Transverse section surfaces showing macroanatomical development in M. aff. quinquepartita. In all sections the central white area is pith; the black arrow marks the outer limit of the juvenile wood and the white arrow marks the outer limit of the adult lianoid wood. (A) Large, self-supporting stem with narrow pith, homogeneous, dense, stiff wood and narrow band of cortical tissues and bark. This kind of organization is typical of large self-supporting shrub-like stems growing in the absence of supports. (B) Mature climbing stem showing a narrow pith, a band of dense juvenile wood and abrupt transition to less dense wood with abundant large-diameter vessels and a broad band of cortical tissue and bark. This kind of organization is typical of plants that are irreversibly attached to surrounding vegetation by wide-angled branches. (C) Young climbing axis showing narrow pith, large proportion of dense stiff, juvenile wood and narrow band of external cortex.
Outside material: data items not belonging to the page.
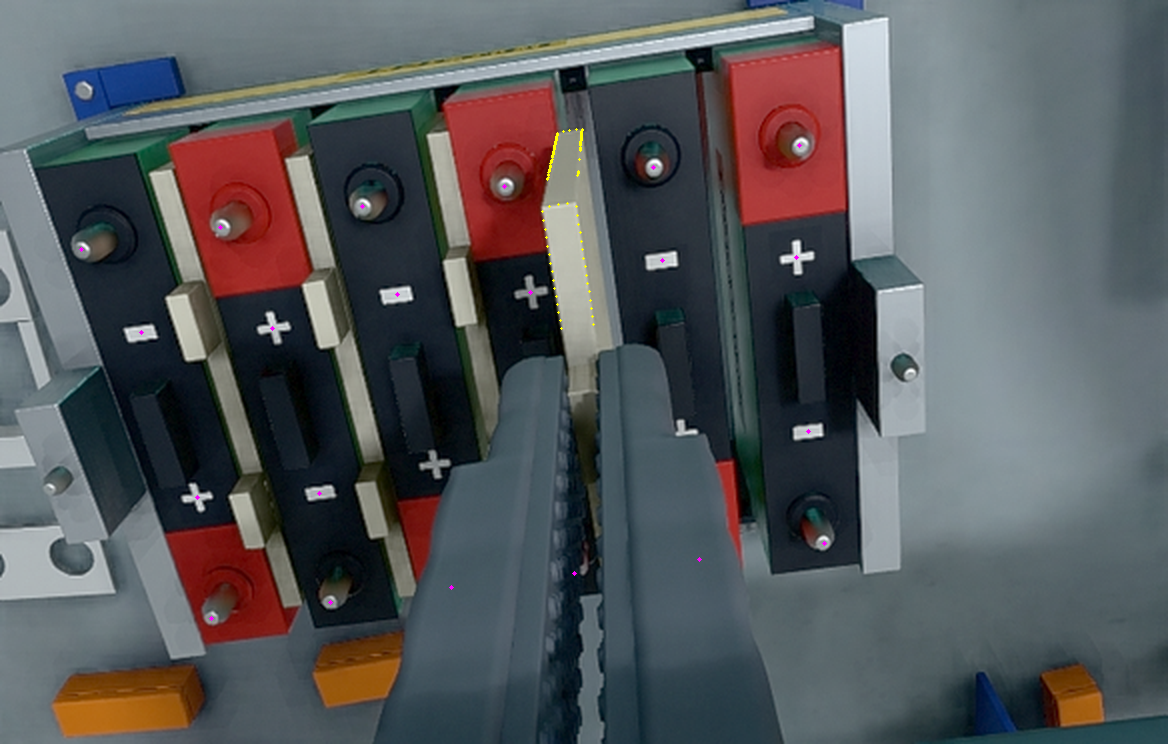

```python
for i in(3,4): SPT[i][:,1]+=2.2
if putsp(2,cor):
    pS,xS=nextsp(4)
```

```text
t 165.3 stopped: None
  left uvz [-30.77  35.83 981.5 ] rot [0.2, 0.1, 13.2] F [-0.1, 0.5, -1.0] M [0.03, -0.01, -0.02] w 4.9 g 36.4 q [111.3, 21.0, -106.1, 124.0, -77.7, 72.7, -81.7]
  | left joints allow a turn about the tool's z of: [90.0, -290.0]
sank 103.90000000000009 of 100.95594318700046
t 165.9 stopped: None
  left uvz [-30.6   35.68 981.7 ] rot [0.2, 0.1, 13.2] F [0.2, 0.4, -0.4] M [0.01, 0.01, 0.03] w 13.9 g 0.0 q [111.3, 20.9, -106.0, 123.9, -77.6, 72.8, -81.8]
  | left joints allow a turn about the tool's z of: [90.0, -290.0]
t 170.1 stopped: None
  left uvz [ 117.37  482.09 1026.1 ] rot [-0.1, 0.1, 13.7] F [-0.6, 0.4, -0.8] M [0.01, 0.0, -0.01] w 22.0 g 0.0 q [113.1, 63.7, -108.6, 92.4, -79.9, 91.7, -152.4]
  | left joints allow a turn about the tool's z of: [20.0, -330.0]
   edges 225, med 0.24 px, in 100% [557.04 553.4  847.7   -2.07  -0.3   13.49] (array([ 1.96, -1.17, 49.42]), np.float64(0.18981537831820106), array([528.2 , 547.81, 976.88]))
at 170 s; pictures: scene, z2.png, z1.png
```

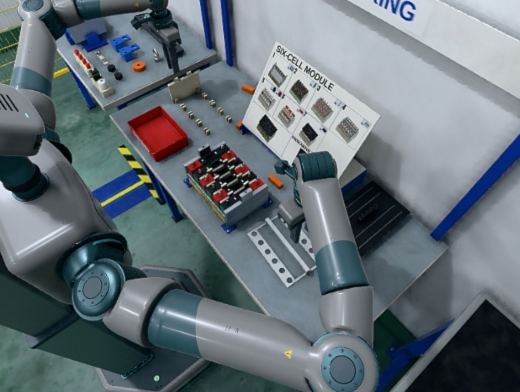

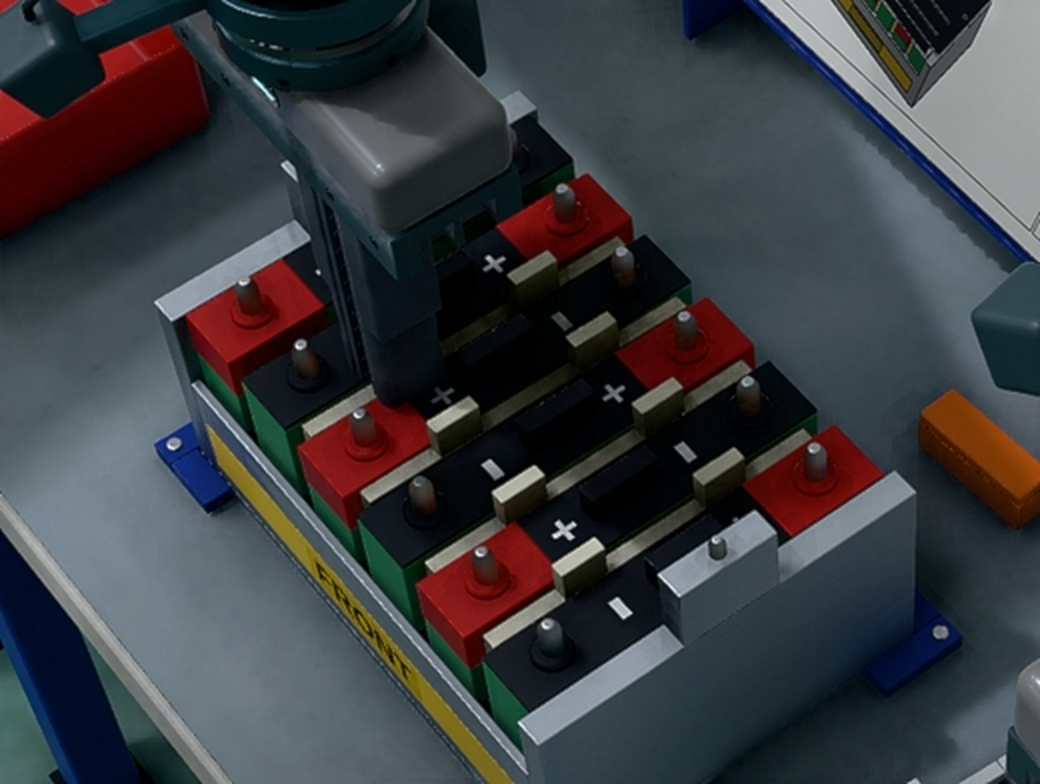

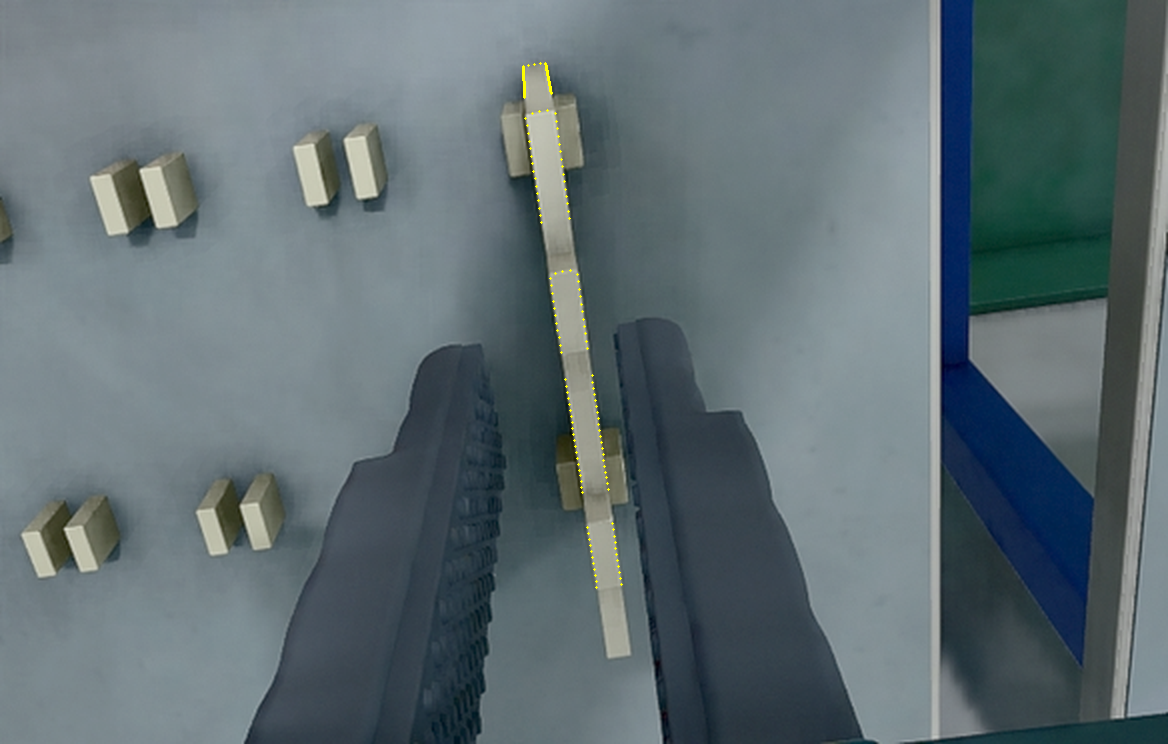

This kind of organization characterizes the stiffest stems of M. aff. quinquepartita, characteristic of vertical stems that are lightly attached to host supports via petiole bases.

Fig. 6.

(A) Transverse section (TS) of juvenile wood; (B) TS of lianoid wood; (C) TS of dense juvenile wood – note presence of abundant starch bodies; (D) TS of lianoid wood – note larger lumen size and thinner wall thickness of fibre tissue compared with the juvenile wood observed. Scale bars: (A, B) = 500 µm; (C, D) = 50 µm.